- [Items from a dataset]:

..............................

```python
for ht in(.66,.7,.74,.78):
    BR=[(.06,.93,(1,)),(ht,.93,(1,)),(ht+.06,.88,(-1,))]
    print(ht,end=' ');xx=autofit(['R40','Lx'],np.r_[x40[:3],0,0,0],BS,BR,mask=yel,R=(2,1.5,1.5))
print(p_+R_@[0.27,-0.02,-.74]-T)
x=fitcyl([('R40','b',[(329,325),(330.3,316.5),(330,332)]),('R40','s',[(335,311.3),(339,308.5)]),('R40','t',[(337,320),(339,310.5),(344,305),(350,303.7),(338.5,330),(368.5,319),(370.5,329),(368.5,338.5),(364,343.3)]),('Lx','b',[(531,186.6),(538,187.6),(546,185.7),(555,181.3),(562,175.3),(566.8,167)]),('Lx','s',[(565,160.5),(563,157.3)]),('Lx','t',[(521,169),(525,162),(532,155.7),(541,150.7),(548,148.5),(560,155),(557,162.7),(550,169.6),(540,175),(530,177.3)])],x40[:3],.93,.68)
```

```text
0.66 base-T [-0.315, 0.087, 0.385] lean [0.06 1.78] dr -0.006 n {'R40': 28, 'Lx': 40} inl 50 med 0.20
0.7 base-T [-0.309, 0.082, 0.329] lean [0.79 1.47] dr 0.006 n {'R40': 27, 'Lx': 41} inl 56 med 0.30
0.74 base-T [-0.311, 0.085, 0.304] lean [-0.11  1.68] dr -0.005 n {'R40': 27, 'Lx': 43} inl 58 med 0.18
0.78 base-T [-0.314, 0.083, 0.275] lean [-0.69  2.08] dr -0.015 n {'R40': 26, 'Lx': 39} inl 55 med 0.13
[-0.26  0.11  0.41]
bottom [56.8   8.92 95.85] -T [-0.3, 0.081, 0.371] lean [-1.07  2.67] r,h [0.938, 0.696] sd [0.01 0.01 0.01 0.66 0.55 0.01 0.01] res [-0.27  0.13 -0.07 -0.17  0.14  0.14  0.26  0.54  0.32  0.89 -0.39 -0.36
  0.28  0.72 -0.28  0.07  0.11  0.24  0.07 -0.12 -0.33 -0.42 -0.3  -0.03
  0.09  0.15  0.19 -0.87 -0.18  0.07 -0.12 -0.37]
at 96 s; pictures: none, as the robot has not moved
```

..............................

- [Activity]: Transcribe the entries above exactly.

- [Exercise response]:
```python
for ht in(.66,.7,.74,.78):
    BR=[(.06,.93,(1,)),(ht,.93,(1,)),(ht+.06,.88,(-1,))]
    print(ht,end=' ');xx=autofit(['R40','Lx'],np.r_[x40[:3],0,0,0],BS,BR,mask=yel,R=(2,1.5,1.5))
print(p_+R_@[0.27,-0.02,-.74]-T)
x=fitcyl([('R40','b',[(329,325),(330.3,316.5),(330,332)]),('R40','s',[(335,311.3),(339,308.5)]),('R40','t',[(337,320),(339,310.5),(344,305),(350,303.7),(338.5,330),(368.5,319),(370.5,329),(368.5,338.5),(364,343.3)]),('Lx','b',[(531,186.6),(538,187.6),(546,185.7),(555,181.3),(562,175.3),(566.8,167)]),('Lx','s',[(565,160.5),(563,157.3)]),('Lx','t',[(521,169),(525,162),(532,155.7),(541,150.7),(548,148.5),(560,155),(557,162.7),(550,169.6),(540,175),(530,177.3)])],x40[:3],.93,.68)
```

```text
0.66 base-T [-0.315, 0.087, 0.385] lean [0.06 1.78] dr -0.006 n {'R40': 28, 'Lx': 40} inl 50 med 0.20
0.7 base-T [-0.309, 0.082, 0.329] lean [0.79 1.47] dr 0.006 n {'R40': 27, 'Lx': 41} inl 56 med 0.30
0.74 base-T [-0.311, 0.085, 0.304] lean [-0.11  1.68] dr -0.005 n {'R40': 27, 'Lx': 43} inl 58 med 0.18
0.78 base-T [-0.314, 0.083, 0.275] lean [-0.69  2.08] dr -0.015 n {'R40': 26, 'Lx': 39} inl 55 med 0.13
[-0.26  0.11  0.41]
bottom [56.8   8.92 95.85] -T [-0.3, 0.081, 0.371] lean [-1.07  2.67] r,h [0.938, 0.696] sd [0.01 0.01 0.01 0.66 0.55 0.01 0.01] res [-0.27  0.13 -0.07 -0.17  0.14  0.14  0.26  0.54  0.32  0.89 -0.39 -0.36
  0.28  0.72 -0.28  0.07  0.11  0.24  0.07 -0.12 -0.33 -0.42 -0.3  -0.03
  0.09  0.15  0.19 -0.87 -0.18  0.07 -0.12 -0.37]
at 96 s; pictures: none, as the robot has not moved
```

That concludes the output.